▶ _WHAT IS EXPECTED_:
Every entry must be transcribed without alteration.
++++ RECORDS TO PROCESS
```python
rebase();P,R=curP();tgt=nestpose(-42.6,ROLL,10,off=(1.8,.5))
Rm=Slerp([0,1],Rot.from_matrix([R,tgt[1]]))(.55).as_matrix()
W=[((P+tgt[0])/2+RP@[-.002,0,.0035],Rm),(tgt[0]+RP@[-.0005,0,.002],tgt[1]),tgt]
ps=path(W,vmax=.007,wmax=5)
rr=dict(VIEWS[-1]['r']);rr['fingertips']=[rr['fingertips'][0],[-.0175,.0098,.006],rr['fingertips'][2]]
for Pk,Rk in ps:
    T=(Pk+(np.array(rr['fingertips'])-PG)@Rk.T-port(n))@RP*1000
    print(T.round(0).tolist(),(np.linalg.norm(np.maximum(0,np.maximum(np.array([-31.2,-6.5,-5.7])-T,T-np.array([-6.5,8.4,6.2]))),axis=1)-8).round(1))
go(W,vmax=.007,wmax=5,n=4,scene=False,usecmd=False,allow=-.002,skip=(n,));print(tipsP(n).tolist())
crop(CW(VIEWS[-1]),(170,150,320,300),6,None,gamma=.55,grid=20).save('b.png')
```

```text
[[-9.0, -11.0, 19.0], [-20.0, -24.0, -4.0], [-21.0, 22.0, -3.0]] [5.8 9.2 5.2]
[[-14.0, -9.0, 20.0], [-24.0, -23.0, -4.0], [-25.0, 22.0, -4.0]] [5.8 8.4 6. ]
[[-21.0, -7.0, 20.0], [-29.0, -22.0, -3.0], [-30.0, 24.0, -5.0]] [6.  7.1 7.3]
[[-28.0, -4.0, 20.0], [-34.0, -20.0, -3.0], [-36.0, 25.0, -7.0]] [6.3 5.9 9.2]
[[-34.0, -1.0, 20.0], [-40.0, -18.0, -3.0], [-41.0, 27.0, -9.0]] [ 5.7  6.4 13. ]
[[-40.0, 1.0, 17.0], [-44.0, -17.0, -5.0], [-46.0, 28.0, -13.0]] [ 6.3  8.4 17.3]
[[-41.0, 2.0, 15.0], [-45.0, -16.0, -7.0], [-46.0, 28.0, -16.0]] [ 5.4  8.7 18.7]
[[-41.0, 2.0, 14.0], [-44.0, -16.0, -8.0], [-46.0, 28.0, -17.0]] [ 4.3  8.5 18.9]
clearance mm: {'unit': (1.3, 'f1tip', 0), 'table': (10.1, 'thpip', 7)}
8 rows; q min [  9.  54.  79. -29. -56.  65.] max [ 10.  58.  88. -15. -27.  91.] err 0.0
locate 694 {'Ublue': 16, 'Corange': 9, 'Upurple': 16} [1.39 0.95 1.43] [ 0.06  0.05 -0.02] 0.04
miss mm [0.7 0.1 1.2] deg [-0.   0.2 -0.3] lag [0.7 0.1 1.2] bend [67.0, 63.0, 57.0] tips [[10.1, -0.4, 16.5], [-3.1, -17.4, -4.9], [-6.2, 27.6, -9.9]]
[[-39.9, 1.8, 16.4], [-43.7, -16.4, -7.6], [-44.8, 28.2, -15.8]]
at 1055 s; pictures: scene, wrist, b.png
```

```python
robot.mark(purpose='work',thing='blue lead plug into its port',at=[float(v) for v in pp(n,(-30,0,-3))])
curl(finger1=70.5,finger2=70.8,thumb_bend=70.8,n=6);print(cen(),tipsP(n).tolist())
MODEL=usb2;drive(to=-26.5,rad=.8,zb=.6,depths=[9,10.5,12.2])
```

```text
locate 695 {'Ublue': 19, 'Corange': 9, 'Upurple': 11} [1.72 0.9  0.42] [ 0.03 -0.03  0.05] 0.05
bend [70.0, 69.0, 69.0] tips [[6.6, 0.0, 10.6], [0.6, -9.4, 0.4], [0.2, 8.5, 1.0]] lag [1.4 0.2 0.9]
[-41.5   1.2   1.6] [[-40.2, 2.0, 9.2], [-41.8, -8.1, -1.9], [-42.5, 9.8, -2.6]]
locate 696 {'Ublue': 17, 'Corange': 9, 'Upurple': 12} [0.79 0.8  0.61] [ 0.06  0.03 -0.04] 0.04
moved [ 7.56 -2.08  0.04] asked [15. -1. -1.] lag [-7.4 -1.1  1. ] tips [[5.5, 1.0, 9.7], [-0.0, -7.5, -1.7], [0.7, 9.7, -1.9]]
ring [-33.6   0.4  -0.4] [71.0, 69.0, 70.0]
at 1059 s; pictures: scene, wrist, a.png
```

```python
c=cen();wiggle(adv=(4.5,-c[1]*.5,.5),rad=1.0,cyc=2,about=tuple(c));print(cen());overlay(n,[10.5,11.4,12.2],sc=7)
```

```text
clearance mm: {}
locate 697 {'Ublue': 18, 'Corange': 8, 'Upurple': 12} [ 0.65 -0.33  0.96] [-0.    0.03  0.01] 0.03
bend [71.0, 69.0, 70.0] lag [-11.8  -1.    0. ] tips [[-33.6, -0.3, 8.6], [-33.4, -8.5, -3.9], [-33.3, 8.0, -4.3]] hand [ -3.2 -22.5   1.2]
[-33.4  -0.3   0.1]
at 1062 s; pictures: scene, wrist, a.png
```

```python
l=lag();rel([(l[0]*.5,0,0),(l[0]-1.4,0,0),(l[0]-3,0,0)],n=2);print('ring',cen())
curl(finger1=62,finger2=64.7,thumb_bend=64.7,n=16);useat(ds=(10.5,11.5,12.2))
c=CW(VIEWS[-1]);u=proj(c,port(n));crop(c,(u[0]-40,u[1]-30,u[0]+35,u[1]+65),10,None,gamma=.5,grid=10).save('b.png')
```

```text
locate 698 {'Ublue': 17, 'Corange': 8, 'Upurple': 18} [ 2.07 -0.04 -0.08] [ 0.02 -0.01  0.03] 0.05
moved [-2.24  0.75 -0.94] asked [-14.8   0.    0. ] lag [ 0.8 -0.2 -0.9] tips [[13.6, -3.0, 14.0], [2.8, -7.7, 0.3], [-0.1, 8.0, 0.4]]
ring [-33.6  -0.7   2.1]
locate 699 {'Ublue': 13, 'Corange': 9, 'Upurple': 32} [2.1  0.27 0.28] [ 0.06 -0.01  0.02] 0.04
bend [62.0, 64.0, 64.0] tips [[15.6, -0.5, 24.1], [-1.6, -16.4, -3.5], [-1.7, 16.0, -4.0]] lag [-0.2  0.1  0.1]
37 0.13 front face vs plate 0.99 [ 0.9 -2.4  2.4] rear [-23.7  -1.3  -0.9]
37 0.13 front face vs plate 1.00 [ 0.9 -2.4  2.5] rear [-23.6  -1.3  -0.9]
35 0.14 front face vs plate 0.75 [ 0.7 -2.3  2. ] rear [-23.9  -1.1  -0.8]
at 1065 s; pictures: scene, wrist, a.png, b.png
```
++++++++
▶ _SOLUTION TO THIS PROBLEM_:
```python
rebase();P,R=curP();tgt=nestpose(-42.6,ROLL,10,off=(1.8,.5))
Rm=Slerp([0,1],Rot.from_matrix([R,tgt[1]]))(.55).as_matrix()
W=[((P+tgt[0])/2+RP@[-.002,0,.0035],Rm),(tgt[0]+RP@[-.0005,0,.002],tgt[1]),tgt]
ps=path(W,vmax=.007,wmax=5)
rr=dict(VIEWS[-1]['r']);rr['fingertips']=[rr['fingertips'][0],[-.0175,.0098,.006],rr['fingertips'][2]]
for Pk,Rk in ps:
    T=(Pk+(np.array(rr['fingertips'])-PG)@Rk.T-port(n))@RP*1000
    print(T.round(0).tolist(),(np.linalg.norm(np.maximum(0,np.maximum(np.array([-31.2,-6.5,-5.7])-T,T-np.array([-6.5,8.4,6.2]))),axis=1)-8).round(1))
go(W,vmax=.007,wmax=5,n=4,scene=False,usecmd=False,allow=-.002,skip=(n,));print(tipsP(n).tolist())
crop(CW(VIEWS[-1]),(170,150,320,300),6,None,gamma=.55,grid=20).save('b.png')
```

```text
[[-9.0, -11.0, 19.0], [-20.0, -24.0, -4.0], [-21.0, 22.0, -3.0]] [5.8 9.2 5.2]
[[-14.0, -9.0, 20.0], [-24.0, -23.0, -4.0], [-25.0, 22.0, -4.0]] [5.8 8.4 6. ]
[[-21.0, -7.0, 20.0], [-29.0, -22.0, -3.0], [-30.0, 24.0, -5.0]] [6.  7.1 7.3]
[[-28.0, -4.0, 20.0], [-34.0, -20.0, -3.0], [-36.0, 25.0, -7.0]] [6.3 5.9 9.2]
[[-34.0, -1.0, 20.0], [-40.0, -18.0, -3.0], [-41.0, 27.0, -9.0]] [ 5.7  6.4 13. ]
[[-40.0, 1.0, 17.0], [-44.0, -17.0, -5.0], [-46.0, 28.0, -13.0]] [ 6.3  8.4 17.3]
[[-41.0, 2.0, 15.0], [-45.0, -16.0, -7.0], [-46.0, 28.0, -16.0]] [ 5.4  8.7 18.7]
[[-41.0, 2.0, 14.0], [-44.0, -16.0, -8.0], [-46.0, 28.0, -17.0]] [ 4.3  8.5 18.9]
clearance mm: {'unit': (1.3, 'f1tip', 0), 'table': (10.1, 'thpip', 7)}
8 rows; q min [  9.  54.  79. -29. -56.  65.] max [ 10.  58.  88. -15. -27.  91.] err 0.0
locate 694 {'Ublue': 16, 'Corange': 9, 'Upurple': 16} [1.39 0.95 1.43] [ 0.06  0.05 -0.02] 0.04
miss mm [0.7 0.1 1.2] deg [-0.   0.2 -0.3] lag [0.7 0.1 1.2] bend [67.0, 63.0, 57.0] tips [[10.1, -0.4, 16.5], [-3.1, -17.4, -4.9], [-6.2, 27.6, -9.9]]
[[-39.9, 1.8, 16.4], [-43.7, -16.4, -7.6], [-44.8, 28.2, -15.8]]
at 1055 s; pictures: scene, wrist, b.png
```

```python
robot.mark(purpose='work',thing='blue lead plug into its port',at=[float(v) for v in pp(n,(-30,0,-3))])
curl(finger1=70.5,finger2=70.8,thumb_bend=70.8,n=6);print(cen(),tipsP(n).tolist())
MODEL=usb2;drive(to=-26.5,rad=.8,zb=.6,depths=[9,10.5,12.2])
```

```text
locate 695 {'Ublue': 19, 'Corange': 9, 'Upurple': 11} [1.72 0.9  0.42] [ 0.03 -0.03  0.05] 0.05
bend [70.0, 69.0, 69.0] tips [[6.6, 0.0, 10.6], [0.6, -9.4, 0.4], [0.2, 8.5, 1.0]] lag [1.4 0.2 0.9]
[-41.5   1.2   1.6] [[-40.2, 2.0, 9.2], [-41.8, -8.1, -1.9], [-42.5, 9.8, -2.6]]
locate 696 {'Ublue': 17, 'Corange': 9, 'Upurple': 12} [0.79 0.8  0.61] [ 0.06  0.03 -0.04] 0.04
moved [ 7.56 -2.08  0.04] asked [15. -1. -1.] lag [-7.4 -1.1  1. ] tips [[5.5, 1.0, 9.7], [-0.0, -7.5, -1.7], [0.7, 9.7, -1.9]]
ring [-33.6   0.4  -0.4] [71.0, 69.0, 70.0]
at 1059 s; pictures: scene, wrist, a.png
```

```python
c=cen();wiggle(adv=(4.5,-c[1]*.5,.5),rad=1.0,cyc=2,about=tuple(c));print(cen());overlay(n,[10.5,11.4,12.2],sc=7)
```

```text
clearance mm: {}
locate 697 {'Ublue': 18, 'Corange': 8, 'Upurple': 12} [ 0.65 -0.33  0.96] [-0.    0.03  0.01] 0.03
bend [71.0, 69.0, 70.0] lag [-11.8  -1.    0. ] tips [[-33.6, -0.3, 8.6], [-33.4, -8.5, -3.9], [-33.3, 8.0, -4.3]] hand [ -3.2 -22.5   1.2]
[-33.4  -0.3   0.1]
at 1062 s; pictures: scene, wrist, a.png
```

```python
l=lag();rel([(l[0]*.5,0,0),(l[0]-1.4,0,0),(l[0]-3,0,0)],n=2);print('ring',cen())
curl(finger1=62,finger2=64.7,thumb_bend=64.7,n=16);useat(ds=(10.5,11.5,12.2))
c=CW(VIEWS[-1]);u=proj(c,port(n));crop(c,(u[0]-40,u[1]-30,u[0]+35,u[1]+65),10,None,gamma=.5,grid=10).save('b.png')
```

```text
locate 698 {'Ublue': 17, 'Corange': 8, 'Upurple': 18} [ 2.07 -0.04 -0.08] [ 0.02 -0.01  0.03] 0.05
moved [-2.24  0.75 -0.94] asked [-14.8   0.    0. ] lag [ 0.8 -0.2 -0.9] tips [[13.6, -3.0, 14.0], [2.8, -7.7, 0.3], [-0.1, 8.0, 0.4]]
ring [-33.6  -0.7   2.1]
locate 699 {'Ublue': 13, 'Corange': 9, 'Upurple': 32} [2.1  0.27 0.28] [ 0.06 -0.01  0.02] 0.04
bend [62.0, 64.0, 64.0] tips [[15.6, -0.5, 24.1], [-1.6, -16.4, -3.5], [-1.7, 16.0, -4.0]] lag [-0.2  0.1  0.1]
37 0.13 front face vs plate 0.99 [ 0.9 -2.4  2.4] rear [-23.7  -1.3  -0.9]
37 0.13 front face vs plate 1.00 [ 0.9 -2.4  2.5] rear [-23.6  -1.3  -0.9]
35 0.14 front face vs plate 0.75 [ 0.7 -2.3  2. ] rear [-23.9  -1.1  -0.8]
at 1065 s; pictures: scene, wrist, a.png, b.png
```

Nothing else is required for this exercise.